We spend so much of our lives caught in and identified with discursive thought, ruminating on the past, or worried about the future. It’s this persistent “self-referential internal narrative,” as Dr. Gary Webber calls it, that is the root of human suffering. While this may sound hyperbolic, it’s an empirically verifiable truth. In fact, Eastern traditions and philosophies all seek to liberate us from the tyrannical influences of the thinking mind. No thought, no problem.
It’s in the stillness of presence where you can begin to Know your Self, or as they say in Zen: your Original Face before your parents were born.
In other words: the purpose of life is in discovering, or more accurately, revealing, your Original Face.

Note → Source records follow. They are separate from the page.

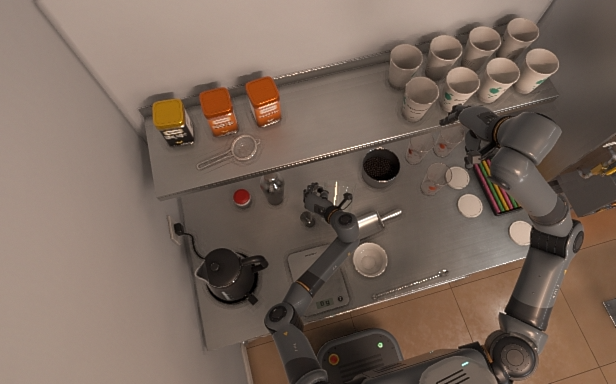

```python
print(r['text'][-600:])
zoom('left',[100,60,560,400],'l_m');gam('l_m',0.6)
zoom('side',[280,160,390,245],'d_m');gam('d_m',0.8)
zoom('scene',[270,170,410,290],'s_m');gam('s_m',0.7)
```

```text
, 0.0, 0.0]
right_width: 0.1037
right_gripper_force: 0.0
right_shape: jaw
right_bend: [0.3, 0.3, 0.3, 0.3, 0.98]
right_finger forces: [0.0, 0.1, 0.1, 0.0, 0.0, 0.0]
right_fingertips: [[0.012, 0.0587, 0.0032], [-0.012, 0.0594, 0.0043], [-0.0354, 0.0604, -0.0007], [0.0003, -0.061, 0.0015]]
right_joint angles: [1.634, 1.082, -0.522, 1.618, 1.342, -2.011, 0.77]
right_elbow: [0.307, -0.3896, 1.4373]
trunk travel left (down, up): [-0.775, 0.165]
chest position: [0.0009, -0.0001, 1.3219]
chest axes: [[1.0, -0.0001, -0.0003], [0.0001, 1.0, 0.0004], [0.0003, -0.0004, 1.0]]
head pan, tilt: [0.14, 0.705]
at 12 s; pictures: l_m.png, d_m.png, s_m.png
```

Thoughts shroud the essence of Who You Are. Thus, the thinking mind cannot make any positive assertions about the Self. The Knower can’t be the object of its own Knowing. In the same way, the Sun can’t illumine itself; it is light. Anything that can be an object of awareness—that can be positively identified—cannot be that which is the ground of awareness.
So what is it that Knows? All that can be said, to use a Sanskrit expression, is “neti, neti,” or “not this, not that,” to strip away what you are not. You can only negate. I am not the body; I am not my past; I am not my job title; I am not my thoughts; and on. What you’ll find—what remains—is simply spaciousness, or in Christian mythology, The Kingdom of Heaven. The I Am. Being-ness itself. The constant within which and as which the impermanence of life arises.
Ramana Maharshi, the great Indian Hindu sage, taught this path of inquiry: “The thought ‘Who am I?’ will destroy all other thoughts and … will itself in the end get destroyed. Then there will arise Self-realization.”
Thoughtless Awareness. The timeless background upon which the experience of life is projected.
This empty, aware space, is peace, joy, and love. And it’s always available, but typically concealed by thought. Like the Sun always shines, but is often obscured by clouds.
To rest in the stillness of the gap between thoughts is liberation.
“Inner rest is the sacred ground on which we meet the light of enlightenment.”